I think the main tell is that it says basically nothing, it reads like a human that is paid per word. Humans prefer easy to read articles that doesn't hide the point behind such fluff, so there is no reason to do it except just to spam words.
that's essentially it. But not only that, we learned to distinguish things written by humans for humans, and things written by humans (paid by the word) for SEO. LLMs tend to produce text that would be great for SEO, so it stands out as not for humans
Wikipedia has an excellent article about exactly this [1], in their editor information section. There's a section called "Undue emphasis on significance, legacy, and broader trends" that provides some examples:
>Words to watch: stands/serves as, is a testament/reminder, a vital/significant/crucial/pivotal/key role/moment, underscores/highlights its importance/significance, reflects broader, symbolizing its ongoing/enduring/lasting, contributing to the, setting the stage for, marking/shaping the, represents/marks a shift, key turning point, evolving landscape, focal point, indelible mark, deeply rooted, ...
Once I read this, it started sticking out to me all the time.
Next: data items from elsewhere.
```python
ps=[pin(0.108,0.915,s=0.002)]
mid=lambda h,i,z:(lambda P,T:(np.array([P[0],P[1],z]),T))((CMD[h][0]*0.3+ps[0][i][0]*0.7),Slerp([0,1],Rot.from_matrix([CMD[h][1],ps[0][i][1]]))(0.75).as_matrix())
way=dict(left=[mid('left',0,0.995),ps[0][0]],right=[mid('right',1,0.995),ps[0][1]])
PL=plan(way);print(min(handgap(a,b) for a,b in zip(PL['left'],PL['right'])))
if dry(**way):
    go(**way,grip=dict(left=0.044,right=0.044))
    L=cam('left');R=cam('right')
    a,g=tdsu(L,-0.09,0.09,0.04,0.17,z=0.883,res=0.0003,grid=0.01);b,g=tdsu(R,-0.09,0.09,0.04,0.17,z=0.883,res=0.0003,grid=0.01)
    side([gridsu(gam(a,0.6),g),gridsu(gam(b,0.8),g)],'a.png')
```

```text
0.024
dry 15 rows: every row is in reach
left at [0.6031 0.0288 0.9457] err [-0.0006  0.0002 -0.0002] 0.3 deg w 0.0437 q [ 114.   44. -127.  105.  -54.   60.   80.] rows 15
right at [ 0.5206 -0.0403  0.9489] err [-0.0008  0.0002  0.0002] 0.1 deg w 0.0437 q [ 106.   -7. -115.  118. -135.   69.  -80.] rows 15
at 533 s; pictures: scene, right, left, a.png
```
I like the take on "undue emphasis on significance." To me, that's such an obvious tell. That's actually an old pre-LLM tell, we just used to call it "pretension." Once we get into long lists of specific words, it feels like we're getting into rules. You can't use this or that word cuz LLMs do. That's crazy problematic. It has to be about the way the emphasis and the overuse of certain words in a single piece reflects inauthenticity. But, eff if I'm gonna stop using "significance" cuz some LLM does.
I can not stand that I'm expected to adjust my use of em-dashes because LLMs use them (incorrectly, typically). It brings up all these feelings from my younger punk / indie days when normies would get into a band we were into, and then we were expected to not like that band anymore. Since then I've tried to abide by what I call the Farting Billion Principle. People shouldn't have to change their ways everytime a billionaire farts.
> The big AI companies seem to want to make all their blog posts and communications have the AI tells so you know they didn't actually bother writing them
Investors want to see you use your own product, if they themselves don't feel the product is good enough to write their own announcement then investors would worry about their future.
And AI is still a product primarily aimed at investors and not consumers.
I think it's still nice that they do this kind of research on the side. Hopefully people will take it for what it is: a research done by a company being in a clear conflict of interest about the subject.
-------------
Who is doing the research matters. What is presented here is not the product of academia. It's the product of a company that produces AI agents. The picture this web page paints may appear rosy and have just enough thorns to be convincing, but it's the equivalent of a tobacco company telling you that their product is neither addictive or carcinogenic.
I fully expect actual research will be done on the impact of AI and our hopes for it. This page, however, is marketing.